McWatters concurred.
“The NCUA enacted a series of corporate credit union rules following the financial crisis of 2008/2009 that were aimed at protecting the safety and soundness of the National Credit Union Share Insurance Fund and the credit union system,” stated McWatters. “Those rules have served to reestablish the integrity and financial stability of the corporate credit union system. Today, we offer a modest and thoughtful relaxation to certain aspects of the rules that will reduce regulatory burden without threatening safety and soundness.”
NASCUS Response
In response to the corporate rule, Lucy Ito, CEO of the National Association of State Credit Union Supervisors, said, "Broadening eligibility of natural person credit union senior staff to serve as board members should expand access to highly relevant expertise among the nation’s corporate credit unions – six of which -- out of a total of 11 – are state-chartered. The state system strongly supported this change.
"Enabling corporate CUs to make minimal investments in a CUSO without triggering a ‘corporate CUSO’ classification should enable the credit union system to stay abreast of broader fintech developments.
“The state credit union system looks forward to discussion with the agency about corporate credit union participation in subordinated debt as the agency moves toward a final rule on the subject.”
Cybersecurity Considerations
At the opening of the meeting the board received a briefing on cybersecurity considerations during the COVID-19 pandemic.
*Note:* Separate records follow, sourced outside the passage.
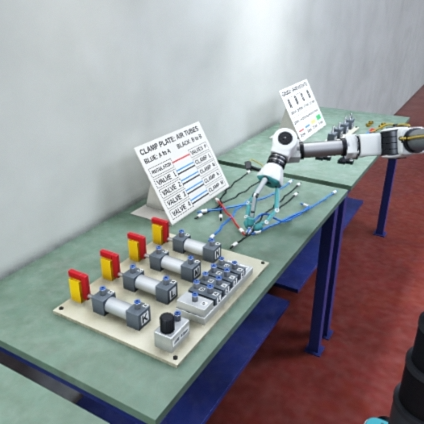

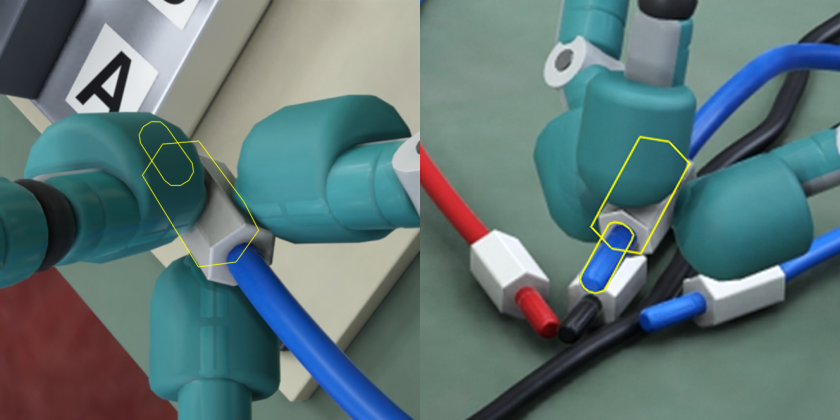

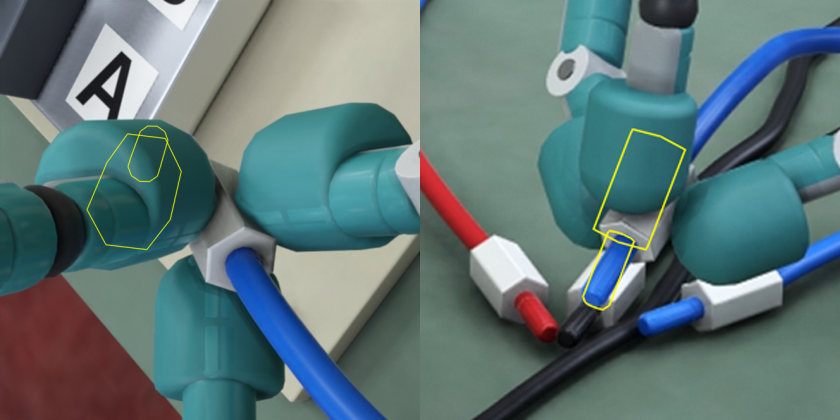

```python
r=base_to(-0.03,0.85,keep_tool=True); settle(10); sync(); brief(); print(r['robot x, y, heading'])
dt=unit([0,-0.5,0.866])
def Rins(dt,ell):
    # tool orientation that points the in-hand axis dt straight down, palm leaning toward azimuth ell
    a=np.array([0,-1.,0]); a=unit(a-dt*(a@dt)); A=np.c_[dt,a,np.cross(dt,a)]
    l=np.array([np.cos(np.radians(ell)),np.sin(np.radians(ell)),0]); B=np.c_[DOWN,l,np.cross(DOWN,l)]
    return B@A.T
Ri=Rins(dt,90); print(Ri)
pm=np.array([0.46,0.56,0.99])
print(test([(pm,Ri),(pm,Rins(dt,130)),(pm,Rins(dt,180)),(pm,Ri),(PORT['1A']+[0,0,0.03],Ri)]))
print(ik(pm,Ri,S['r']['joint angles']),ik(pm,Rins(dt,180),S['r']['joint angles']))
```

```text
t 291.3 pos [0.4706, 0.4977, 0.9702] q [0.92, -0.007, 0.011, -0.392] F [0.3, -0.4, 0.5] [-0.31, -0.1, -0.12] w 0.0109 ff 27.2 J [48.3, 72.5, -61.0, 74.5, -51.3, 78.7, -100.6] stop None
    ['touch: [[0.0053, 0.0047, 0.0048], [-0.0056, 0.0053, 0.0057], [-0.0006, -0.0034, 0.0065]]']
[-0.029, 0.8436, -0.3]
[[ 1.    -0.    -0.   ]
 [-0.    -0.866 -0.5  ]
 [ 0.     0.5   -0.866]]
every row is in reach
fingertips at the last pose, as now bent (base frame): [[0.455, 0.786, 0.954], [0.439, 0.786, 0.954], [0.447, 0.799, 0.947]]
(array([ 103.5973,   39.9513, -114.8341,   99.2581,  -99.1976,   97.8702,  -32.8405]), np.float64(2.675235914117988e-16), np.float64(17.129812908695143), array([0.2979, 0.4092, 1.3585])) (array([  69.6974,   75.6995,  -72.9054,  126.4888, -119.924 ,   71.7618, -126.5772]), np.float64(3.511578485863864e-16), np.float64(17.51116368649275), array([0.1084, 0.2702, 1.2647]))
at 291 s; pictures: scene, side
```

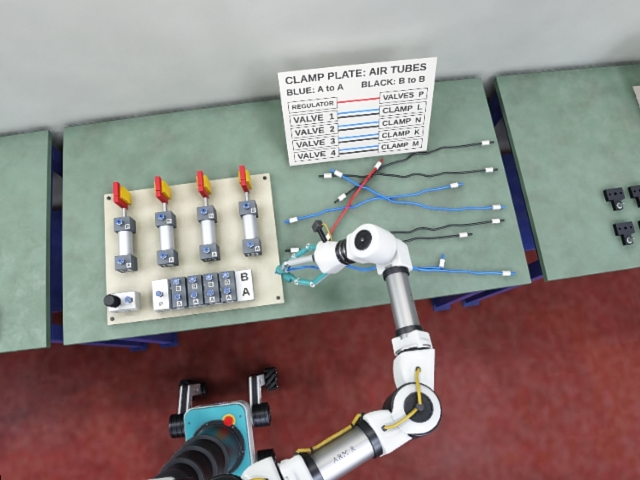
Johnny Davis, special advisor to the chairman for cyber security and director of the Division of Critical Infrastructure, outlined how cyber-threats have only increased during the health crisis and detailed key threats facing credit unions today (see image below).
“To sum it up, the root cause for all of these attacks falls into two categories: social engineering and human behavior,” said Davis, who emphasized the need for credit unions to pay close attention to training new and existing staff on how to safely work with the CU’s systems remotely.
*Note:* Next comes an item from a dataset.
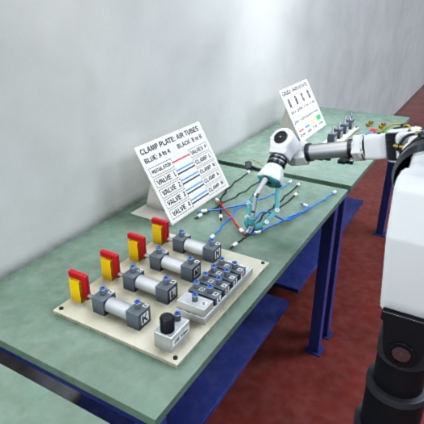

Hood also stressed NCUA is focused on gaining authority to oversee third-party vendors’ cyber-security processes and procedures, in an effort to further secure credit union system.
“Let me now be very clear, I deeply believe that Congress should consider providing NCUA with vendor authority to allow the agency to better supervise third-party cyber security risk,” said Hood. “But in my view, this should be done post pandemic recovery. I've made this request to members of the Senate Banking Committee through my recent letter and I do believe that providing vendor authority amid the pandemic will place additional burden on our staff as well as the industry at large. But I certainly would like to see us have this post recovery.”
Hood noted that prior to Thursday's meeting the board oted to remove a fourth item from its agenda—an RFI for supervisory guidance and potential improvements in future communications.